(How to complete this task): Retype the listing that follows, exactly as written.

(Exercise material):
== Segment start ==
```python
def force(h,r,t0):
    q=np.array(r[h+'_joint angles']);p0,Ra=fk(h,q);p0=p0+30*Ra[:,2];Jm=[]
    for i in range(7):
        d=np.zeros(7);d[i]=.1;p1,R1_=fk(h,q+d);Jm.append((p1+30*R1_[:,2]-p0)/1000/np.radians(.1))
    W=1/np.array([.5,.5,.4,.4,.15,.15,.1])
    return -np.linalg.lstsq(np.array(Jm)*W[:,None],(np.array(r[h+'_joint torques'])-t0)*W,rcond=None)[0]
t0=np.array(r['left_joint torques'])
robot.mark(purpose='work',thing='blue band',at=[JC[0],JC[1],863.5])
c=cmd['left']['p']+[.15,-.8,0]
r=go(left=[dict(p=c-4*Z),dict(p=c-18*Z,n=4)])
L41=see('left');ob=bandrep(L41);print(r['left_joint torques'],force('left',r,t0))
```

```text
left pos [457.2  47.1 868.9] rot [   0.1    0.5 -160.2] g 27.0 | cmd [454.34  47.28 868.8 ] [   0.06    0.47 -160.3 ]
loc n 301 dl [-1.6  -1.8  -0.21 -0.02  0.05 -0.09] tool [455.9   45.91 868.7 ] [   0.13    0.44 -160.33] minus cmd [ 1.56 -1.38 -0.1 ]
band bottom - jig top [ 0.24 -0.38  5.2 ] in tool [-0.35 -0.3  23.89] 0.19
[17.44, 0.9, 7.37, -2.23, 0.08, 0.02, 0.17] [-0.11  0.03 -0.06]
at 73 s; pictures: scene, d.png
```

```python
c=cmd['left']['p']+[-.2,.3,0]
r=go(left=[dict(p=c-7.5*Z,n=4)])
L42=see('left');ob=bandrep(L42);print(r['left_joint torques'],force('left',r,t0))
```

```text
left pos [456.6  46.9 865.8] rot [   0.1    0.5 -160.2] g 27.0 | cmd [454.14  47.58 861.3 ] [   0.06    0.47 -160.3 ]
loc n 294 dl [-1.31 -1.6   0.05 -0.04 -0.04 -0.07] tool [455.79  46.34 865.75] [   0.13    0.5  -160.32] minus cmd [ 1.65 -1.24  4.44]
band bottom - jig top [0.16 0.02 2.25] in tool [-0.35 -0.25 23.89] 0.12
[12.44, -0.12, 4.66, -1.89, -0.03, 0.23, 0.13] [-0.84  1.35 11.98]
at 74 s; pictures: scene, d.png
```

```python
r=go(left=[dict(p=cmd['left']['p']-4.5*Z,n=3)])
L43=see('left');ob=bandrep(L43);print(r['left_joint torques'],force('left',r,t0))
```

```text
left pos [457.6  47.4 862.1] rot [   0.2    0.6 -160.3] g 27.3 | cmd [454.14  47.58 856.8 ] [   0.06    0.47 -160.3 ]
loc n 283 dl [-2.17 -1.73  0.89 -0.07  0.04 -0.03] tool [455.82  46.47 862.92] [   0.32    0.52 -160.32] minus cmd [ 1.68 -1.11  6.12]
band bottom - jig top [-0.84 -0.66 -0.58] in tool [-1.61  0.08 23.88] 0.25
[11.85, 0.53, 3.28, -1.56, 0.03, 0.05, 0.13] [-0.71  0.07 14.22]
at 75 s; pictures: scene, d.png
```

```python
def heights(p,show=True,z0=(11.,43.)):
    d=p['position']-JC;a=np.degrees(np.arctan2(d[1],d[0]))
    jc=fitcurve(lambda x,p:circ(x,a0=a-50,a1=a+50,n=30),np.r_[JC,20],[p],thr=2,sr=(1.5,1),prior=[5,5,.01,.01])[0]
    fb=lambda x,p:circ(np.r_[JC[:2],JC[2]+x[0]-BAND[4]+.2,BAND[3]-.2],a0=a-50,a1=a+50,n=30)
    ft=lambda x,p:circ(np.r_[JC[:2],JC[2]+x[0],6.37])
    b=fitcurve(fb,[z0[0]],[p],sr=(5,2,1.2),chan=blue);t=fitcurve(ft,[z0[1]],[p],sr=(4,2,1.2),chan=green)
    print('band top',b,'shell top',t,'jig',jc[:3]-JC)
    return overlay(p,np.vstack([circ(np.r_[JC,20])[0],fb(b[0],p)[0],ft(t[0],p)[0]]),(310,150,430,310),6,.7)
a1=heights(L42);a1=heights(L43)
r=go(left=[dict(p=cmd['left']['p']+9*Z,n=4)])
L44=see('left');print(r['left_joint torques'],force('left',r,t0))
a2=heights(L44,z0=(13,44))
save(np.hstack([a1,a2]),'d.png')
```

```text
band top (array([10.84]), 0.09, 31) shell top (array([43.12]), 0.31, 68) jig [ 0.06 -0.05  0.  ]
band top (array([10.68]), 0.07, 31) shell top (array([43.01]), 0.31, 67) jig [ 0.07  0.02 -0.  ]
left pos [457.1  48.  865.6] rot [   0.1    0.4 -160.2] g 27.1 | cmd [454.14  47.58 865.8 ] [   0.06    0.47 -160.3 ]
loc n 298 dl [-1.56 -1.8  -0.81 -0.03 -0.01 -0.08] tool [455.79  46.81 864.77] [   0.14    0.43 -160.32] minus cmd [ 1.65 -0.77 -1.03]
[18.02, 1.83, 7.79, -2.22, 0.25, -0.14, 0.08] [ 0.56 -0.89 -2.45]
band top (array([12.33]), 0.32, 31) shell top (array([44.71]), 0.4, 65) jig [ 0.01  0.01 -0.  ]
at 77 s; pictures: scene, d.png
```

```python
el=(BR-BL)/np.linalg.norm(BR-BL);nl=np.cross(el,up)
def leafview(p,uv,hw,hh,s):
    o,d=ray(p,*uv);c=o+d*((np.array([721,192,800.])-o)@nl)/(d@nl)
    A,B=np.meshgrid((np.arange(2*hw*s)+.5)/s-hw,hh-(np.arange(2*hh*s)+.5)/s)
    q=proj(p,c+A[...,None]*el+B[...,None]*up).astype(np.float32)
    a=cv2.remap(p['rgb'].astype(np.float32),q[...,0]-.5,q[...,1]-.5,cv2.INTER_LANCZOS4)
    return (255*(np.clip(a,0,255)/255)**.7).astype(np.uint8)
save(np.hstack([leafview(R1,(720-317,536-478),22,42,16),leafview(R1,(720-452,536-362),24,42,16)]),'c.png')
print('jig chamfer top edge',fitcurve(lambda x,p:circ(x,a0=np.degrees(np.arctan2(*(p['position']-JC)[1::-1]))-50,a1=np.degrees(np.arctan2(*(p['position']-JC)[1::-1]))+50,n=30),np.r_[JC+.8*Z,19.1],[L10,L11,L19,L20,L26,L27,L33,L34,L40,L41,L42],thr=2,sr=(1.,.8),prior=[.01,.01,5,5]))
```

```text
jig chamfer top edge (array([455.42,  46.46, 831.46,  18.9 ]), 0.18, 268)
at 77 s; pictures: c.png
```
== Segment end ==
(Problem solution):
```python
def force(h,r,t0):
    q=np.array(r[h+'_joint angles']);p0,Ra=fk(h,q);p0=p0+30*Ra[:,2];Jm=[]
    for i in range(7):
        d=np.zeros(7);d[i]=.1;p1,R1_=fk(h,q+d);Jm.append((p1+30*R1_[:,2]-p0)/1000/np.radians(.1))
    W=1/np.array([.5,.5,.4,.4,.15,.15,.1])
    return -np.linalg.lstsq(np.array(Jm)*W[:,None],(np.array(r[h+'_joint torques'])-t0)*W,rcond=None)[0]
t0=np.array(r['left_joint torques'])
robot.mark(purpose='work',thing='blue band',at=[JC[0],JC[1],863.5])
c=cmd['left']['p']+[.15,-.8,0]
r=go(left=[dict(p=c-4*Z),dict(p=c-18*Z,n=4)])
L41=see('left');ob=bandrep(L41);print(r['left_joint torques'],force('left',r,t0))
```

```text
left pos [457.2  47.1 868.9] rot [   0.1    0.5 -160.2] g 27.0 | cmd [454.34  47.28 868.8 ] [   0.06    0.47 -160.3 ]
loc n 301 dl [-1.6  -1.8  -0.21 -0.02  0.05 -0.09] tool [455.9   45.91 868.7 ] [   0.13    0.44 -160.33] minus cmd [ 1.56 -1.38 -0.1 ]
band bottom - jig top [ 0.24 -0.38  5.2 ] in tool [-0.35 -0.3  23.89] 0.19
[17.44, 0.9, 7.37, -2.23, 0.08, 0.02, 0.17] [-0.11  0.03 -0.06]
at 73 s; pictures: scene, d.png
```

```python
c=cmd['left']['p']+[-.2,.3,0]
r=go(left=[dict(p=c-7.5*Z,n=4)])
L42=see('left');ob=bandrep(L42);print(r['left_joint torques'],force('left',r,t0))
```

```text
left pos [456.6  46.9 865.8] rot [   0.1    0.5 -160.2] g 27.0 | cmd [454.14  47.58 861.3 ] [   0.06    0.47 -160.3 ]
loc n 294 dl [-1.31 -1.6   0.05 -0.04 -0.04 -0.07] tool [455.79  46.34 865.75] [   0.13    0.5  -160.32] minus cmd [ 1.65 -1.24  4.44]
band bottom - jig top [0.16 0.02 2.25] in tool [-0.35 -0.25 23.89] 0.12
[12.44, -0.12, 4.66, -1.89, -0.03, 0.23, 0.13] [-0.84  1.35 11.98]
at 74 s; pictures: scene, d.png
```

```python
r=go(left=[dict(p=cmd['left']['p']-4.5*Z,n=3)])
L43=see('left');ob=bandrep(L43);print(r['left_joint torques'],force('left',r,t0))
```

```text
left pos [457.6  47.4 862.1] rot [   0.2    0.6 -160.3] g 27.3 | cmd [454.14  47.58 856.8 ] [   0.06    0.47 -160.3 ]
loc n 283 dl [-2.17 -1.73  0.89 -0.07  0.04 -0.03] tool [455.82  46.47 862.92] [   0.32    0.52 -160.32] minus cmd [ 1.68 -1.11  6.12]
band bottom - jig top [-0.84 -0.66 -0.58] in tool [-1.61  0.08 23.88] 0.25
[11.85, 0.53, 3.28, -1.56, 0.03, 0.05, 0.13] [-0.71  0.07 14.22]
at 75 s; pictures: scene, d.png
```

```python
def heights(p,show=True,z0=(11.,43.)):
    d=p['position']-JC;a=np.degrees(np.arctan2(d[1],d[0]))
    jc=fitcurve(lambda x,p:circ(x,a0=a-50,a1=a+50,n=30),np.r_[JC,20],[p],thr=2,sr=(1.5,1),prior=[5,5,.01,.01])[0]
    fb=lambda x,p:circ(np.r_[JC[:2],JC[2]+x[0]-BAND[4]+.2,BAND[3]-.2],a0=a-50,a1=a+50,n=30)
    ft=lambda x,p:circ(np.r_[JC[:2],JC[2]+x[0],6.37])
    b=fitcurve(fb,[z0[0]],[p],sr=(5,2,1.2),chan=blue);t=fitcurve(ft,[z0[1]],[p],sr=(4,2,1.2),chan=green)
    print('band top',b,'shell top',t,'jig',jc[:3]-JC)
    return overlay(p,np.vstack([circ(np.r_[JC,20])[0],fb(b[0],p)[0],ft(t[0],p)[0]]),(310,150,430,310),6,.7)
a1=heights(L42);a1=heights(L43)
r=go(left=[dict(p=cmd['left']['p']+9*Z,n=4)])
L44=see('left');print(r['left_joint torques'],force('left',r,t0))
a2=heights(L44,z0=(13,44))
save(np.hstack([a1,a2]),'d.png')
```

```text
band top (array([10.84]), 0.09, 31) shell top (array([43.12]), 0.31, 68) jig [ 0.06 -0.05  0.  ]
band top (array([10.68]), 0.07, 31) shell top (array([43.01]), 0.31, 67) jig [ 0.07  0.02 -0.  ]
left pos [457.1  48.  865.6] rot [   0.1    0.4 -160.2] g 27.1 | cmd [454.14  47.58 865.8 ] [   0.06    0.47 -160.3 ]
loc n 298 dl [-1.56 -1.8  -0.81 -0.03 -0.01 -0.08] tool [455.79  46.81 864.77] [   0.14    0.43 -160.32] minus cmd [ 1.65 -0.77 -1.03]
[18.02, 1.83, 7.79, -2.22, 0.25, -0.14, 0.08] [ 0.56 -0.89 -2.45]
band top (array([12.33]), 0.32, 31) shell top (array([44.71]), 0.4, 65) jig [ 0.01  0.01 -0.  ]
at 77 s; pictures: scene, d.png
```

```python
el=(BR-BL)/np.linalg.norm(BR-BL);nl=np.cross(el,up)
def leafview(p,uv,hw,hh,s):
    o,d=ray(p,*uv);c=o+d*((np.array([721,192,800.])-o)@nl)/(d@nl)
    A,B=np.meshgrid((np.arange(2*hw*s)+.5)/s-hw,hh-(np.arange(2*hh*s)+.5)/s)
    q=proj(p,c+A[...,None]*el+B[...,None]*up).astype(np.float32)
    a=cv2.remap(p['rgb'].astype(np.float32),q[...,0]-.5,q[...,1]-.5,cv2.INTER_LANCZOS4)
    return (255*(np.clip(a,0,255)/255)**.7).astype(np.uint8)
save(np.hstack([leafview(R1,(720-317,536-478),22,42,16),leafview(R1,(720-452,536-362),24,42,16)]),'c.png')
print('jig chamfer top edge',fitcurve(lambda x,p:circ(x,a0=np.degrees(np.arctan2(*(p['position']-JC)[1::-1]))-50,a1=np.degrees(np.arctan2(*(p['position']-JC)[1::-1]))+50,n=30),np.r_[JC+.8*Z,19.1],[L10,L11,L19,L20,L26,L27,L33,L34,L40,L41,L42],thr=2,sr=(1.,.8),prior=[.01,.01,5,5]))
```

```text
jig chamfer top edge (array([455.42,  46.46, 831.46,  18.9 ]), 0.18, 268)
at 77 s; pictures: c.png
```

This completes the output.